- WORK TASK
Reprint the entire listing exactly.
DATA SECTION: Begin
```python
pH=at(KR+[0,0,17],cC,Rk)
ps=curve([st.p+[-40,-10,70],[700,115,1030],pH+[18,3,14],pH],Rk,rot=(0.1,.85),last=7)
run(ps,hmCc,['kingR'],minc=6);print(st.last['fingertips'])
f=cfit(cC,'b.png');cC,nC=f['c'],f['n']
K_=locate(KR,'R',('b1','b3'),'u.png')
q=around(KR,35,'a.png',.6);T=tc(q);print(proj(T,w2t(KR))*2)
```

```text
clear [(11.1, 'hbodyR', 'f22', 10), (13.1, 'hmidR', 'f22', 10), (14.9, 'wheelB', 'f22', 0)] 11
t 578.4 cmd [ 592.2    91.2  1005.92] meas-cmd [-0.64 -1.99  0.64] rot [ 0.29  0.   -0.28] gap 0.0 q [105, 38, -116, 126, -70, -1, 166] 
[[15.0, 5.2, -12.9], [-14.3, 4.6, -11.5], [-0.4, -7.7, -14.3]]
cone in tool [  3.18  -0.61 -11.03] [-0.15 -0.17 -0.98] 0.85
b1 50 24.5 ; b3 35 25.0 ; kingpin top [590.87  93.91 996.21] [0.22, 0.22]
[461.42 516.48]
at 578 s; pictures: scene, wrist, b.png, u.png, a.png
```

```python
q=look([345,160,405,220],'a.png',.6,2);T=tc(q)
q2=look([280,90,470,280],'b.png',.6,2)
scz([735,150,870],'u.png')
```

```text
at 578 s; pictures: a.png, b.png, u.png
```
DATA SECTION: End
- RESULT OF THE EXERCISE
```python
pH=at(KR+[0,0,17],cC,Rk)
ps=curve([st.p+[-40,-10,70],[700,115,1030],pH+[18,3,14],pH],Rk,rot=(0.1,.85),last=7)
run(ps,hmCc,['kingR'],minc=6);print(st.last['fingertips'])
f=cfit(cC,'b.png');cC,nC=f['c'],f['n']
K_=locate(KR,'R',('b1','b3'),'u.png')
q=around(KR,35,'a.png',.6);T=tc(q);print(proj(T,w2t(KR))*2)
```

```text
clear [(11.1, 'hbodyR', 'f22', 10), (13.1, 'hmidR', 'f22', 10), (14.9, 'wheelB', 'f22', 0)] 11
t 578.4 cmd [ 592.2    91.2  1005.92] meas-cmd [-0.64 -1.99  0.64] rot [ 0.29  0.   -0.28] gap 0.0 q [105, 38, -116, 126, -70, -1, 166] 
[[15.0, 5.2, -12.9], [-14.3, 4.6, -11.5], [-0.4, -7.7, -14.3]]
cone in tool [  3.18  -0.61 -11.03] [-0.15 -0.17 -0.98] 0.85
b1 50 24.5 ; b3 35 25.0 ; kingpin top [590.87  93.91 996.21] [0.22, 0.22]
[461.42 516.48]
at 578 s; pictures: scene, wrist, b.png, u.png, a.png
```

```python
q=look([345,160,405,220],'a.png',.6,2);T=tc(q)
q2=look([280,90,470,280],'b.png',.6,2)
scz([735,150,870],'u.png')
```

```text
at 578 s; pictures: a.png, b.png, u.png
```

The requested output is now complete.